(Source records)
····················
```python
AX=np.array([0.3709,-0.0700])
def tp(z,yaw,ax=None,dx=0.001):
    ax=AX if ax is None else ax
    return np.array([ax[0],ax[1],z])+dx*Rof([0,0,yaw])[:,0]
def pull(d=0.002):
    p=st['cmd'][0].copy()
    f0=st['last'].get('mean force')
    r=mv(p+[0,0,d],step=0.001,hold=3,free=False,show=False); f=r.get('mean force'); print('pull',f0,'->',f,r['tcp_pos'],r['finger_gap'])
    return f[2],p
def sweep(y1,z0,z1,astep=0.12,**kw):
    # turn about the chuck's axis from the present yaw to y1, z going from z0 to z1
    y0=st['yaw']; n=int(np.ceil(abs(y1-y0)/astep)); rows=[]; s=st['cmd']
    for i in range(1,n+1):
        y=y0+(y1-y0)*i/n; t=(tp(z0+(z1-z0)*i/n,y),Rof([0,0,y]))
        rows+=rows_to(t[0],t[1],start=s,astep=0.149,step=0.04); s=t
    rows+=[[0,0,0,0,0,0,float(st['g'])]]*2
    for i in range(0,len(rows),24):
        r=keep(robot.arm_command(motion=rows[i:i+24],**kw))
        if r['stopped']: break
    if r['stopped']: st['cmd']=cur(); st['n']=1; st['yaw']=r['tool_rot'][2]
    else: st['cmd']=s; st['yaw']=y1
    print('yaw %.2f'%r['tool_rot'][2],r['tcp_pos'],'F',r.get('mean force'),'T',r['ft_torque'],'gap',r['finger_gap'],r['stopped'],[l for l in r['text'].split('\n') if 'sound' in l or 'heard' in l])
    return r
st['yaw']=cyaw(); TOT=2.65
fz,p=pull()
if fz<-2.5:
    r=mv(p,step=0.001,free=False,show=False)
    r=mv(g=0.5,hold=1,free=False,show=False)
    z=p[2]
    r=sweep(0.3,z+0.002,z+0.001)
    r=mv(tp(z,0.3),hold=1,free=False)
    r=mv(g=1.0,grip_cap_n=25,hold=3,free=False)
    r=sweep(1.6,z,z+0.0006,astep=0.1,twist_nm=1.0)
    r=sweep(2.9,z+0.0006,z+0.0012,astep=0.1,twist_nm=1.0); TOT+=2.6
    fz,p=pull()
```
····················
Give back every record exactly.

```python
AX=np.array([0.3709,-0.0700])
def tp(z,yaw,ax=None,dx=0.001):
    ax=AX if ax is None else ax
    return np.array([ax[0],ax[1],z])+dx*Rof([0,0,yaw])[:,0]
def pull(d=0.002):
    p=st['cmd'][0].copy()
    f0=st['last'].get('mean force')
    r=mv(p+[0,0,d],step=0.001,hold=3,free=False,show=False); f=r.get('mean force'); print('pull',f0,'->',f,r['tcp_pos'],r['finger_gap'])
    return f[2],p
def sweep(y1,z0,z1,astep=0.12,**kw):
    # turn about the chuck's axis from the present yaw to y1, z going from z0 to z1
    y0=st['yaw']; n=int(np.ceil(abs(y1-y0)/astep)); rows=[]; s=st['cmd']
    for i in range(1,n+1):
        y=y0+(y1-y0)*i/n; t=(tp(z0+(z1-z0)*i/n,y),Rof([0,0,y]))
        rows+=rows_to(t[0],t[1],start=s,astep=0.149,step=0.04); s=t
    rows+=[[0,0,0,0,0,0,float(st['g'])]]*2
    for i in range(0,len(rows),24):
        r=keep(robot.arm_command(motion=rows[i:i+24],**kw))
        if r['stopped']: break
    if r['stopped']: st['cmd']=cur(); st['n']=1; st['yaw']=r['tool_rot'][2]
    else: st['cmd']=s; st['yaw']=y1
    print('yaw %.2f'%r['tool_rot'][2],r['tcp_pos'],'F',r.get('mean force'),'T',r['ft_torque'],'gap',r['finger_gap'],r['stopped'],[l for l in r['text'].split('\n') if 'sound' in l or 'heard' in l])
    return r
st['yaw']=cyaw(); TOT=2.65
fz,p=pull()
if fz<-2.5:
    r=mv(p,step=0.001,free=False,show=False)
    r=mv(g=0.5,hold=1,free=False,show=False)
    z=p[2]
    r=sweep(0.3,z+0.002,z+0.001)
    r=mv(tp(z,0.3),hold=1,free=False)
    r=mv(g=1.0,grip_cap_n=25,hold=3,free=False)
    r=sweep(1.6,z,z+0.0006,astep=0.1,twist_nm=1.0)
    r=sweep(2.9,z+0.0006,z+0.0012,astep=0.1,twist_nm=1.0); TOT+=2.6
    fz,p=pull()
```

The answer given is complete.